We didn't even trot. We walked and practiced his listening skills. He wanted to trot... but that crap was not happening. He was feeling me out to see who's boss. I won. 

 See him hanging his humble head in defeat? Maybe I'm imagining it.

He's camera shy. Or maybe tired from my fat mama booty weighing down on him. 

I know you probably want the juicy, yet humiliating {for me} details of Blue and I's former encounter. So for the sake of full disclosure {'cause that's how I roll}

Here we goooo...

It was Thanksgiving or Christmas a few years ago, and I decided I'd take 'ole Blue for a spin. Well, I hadn't planned it out ahead of time and was wearing flip flops {which came off}, and the stirrups were a little long and my dad didn't want to adjust them, since they were already set for him.

So, whatev, I hop on Blue and squeeze away with my child birthin' thighs. Well, Blue is devious... and smart, and conniving and demonic, and just WRONG.

He decided that before I had a tight grip, or, well, any grip on the reigns that he would just haul tail {that's pronounced haw tail} through the pasture. Not just through the pasture, but AROUND the fence line of the pasture, reeeeally close to the barbed wire fence.

 He was by no means going his fastest, but he had a good speed going and I've got nothing but a death grip with my fatigued floppy child birthin' thighs to hold me on... I seriously THOUGHT I WAS GOING TO DIE.  I was holding the reigns back up behind my head.... pulling as hard as I could, but of course, he couldn't feel a thing.

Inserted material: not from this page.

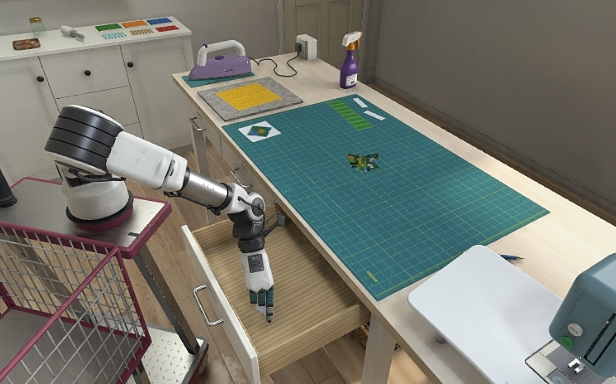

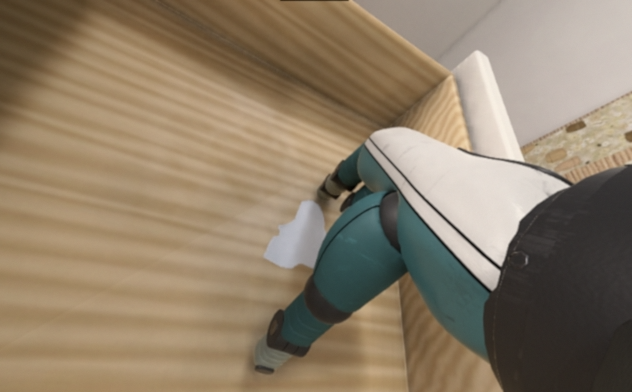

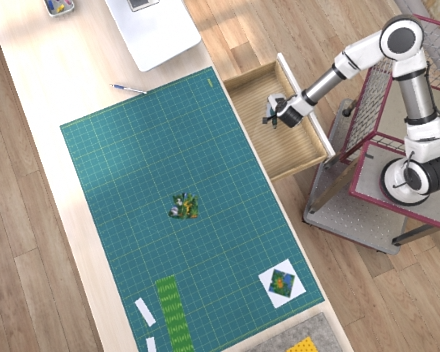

Why didn't I tighten them up you say?

Well, I WAS TRYING NOT TO DIE.

Seriously though, I was trying not to die.

These high speed loops around the 2-ish acre pasture went on for 5-10 minutes or an hour or five, in my mind.  Until finally, I stopped trying not to die, and grabbed the stinking reigns tight and yanked them as hard as I could and stopped him.

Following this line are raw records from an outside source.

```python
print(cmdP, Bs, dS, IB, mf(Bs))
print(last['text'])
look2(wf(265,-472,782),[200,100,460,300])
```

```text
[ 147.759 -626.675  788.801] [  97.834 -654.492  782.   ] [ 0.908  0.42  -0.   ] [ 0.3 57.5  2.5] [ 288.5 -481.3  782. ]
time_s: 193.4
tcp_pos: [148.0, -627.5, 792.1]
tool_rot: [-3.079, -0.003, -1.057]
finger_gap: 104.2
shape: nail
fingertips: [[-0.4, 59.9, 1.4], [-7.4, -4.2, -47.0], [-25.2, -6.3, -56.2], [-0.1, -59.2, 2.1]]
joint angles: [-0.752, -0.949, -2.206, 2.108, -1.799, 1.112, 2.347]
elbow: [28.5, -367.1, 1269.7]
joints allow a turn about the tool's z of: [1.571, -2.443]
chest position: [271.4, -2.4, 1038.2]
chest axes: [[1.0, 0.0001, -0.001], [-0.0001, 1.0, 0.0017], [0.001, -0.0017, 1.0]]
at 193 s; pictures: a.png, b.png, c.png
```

Man, I want to punch him in the face just thinking about it. He knew exactly what he was doing...

It was the opportune time, before I grabbed those reigns to just take the freak off. Smart beastly horse.

I have never been scared of a horse in my life. In fact, I've been thrown off, stepped on, shat on, slobbered on, bitten... etcetera. Never, ever, scared. Ever.

Stupid, horse.

Stupid, stupid, horse.

Ruined my freaking mojo.

Lousy horse.

So you see, I once again am not {consciously} scared of him, so... I'm going to tame that stubborn old horse and make him do I want.

Because.... I gave BIRTH. In a BATHTUB. With NO DRUGS. JERK. Beat that. I can tame a stubborn old horse!

OR. ELSE.

There you have it people.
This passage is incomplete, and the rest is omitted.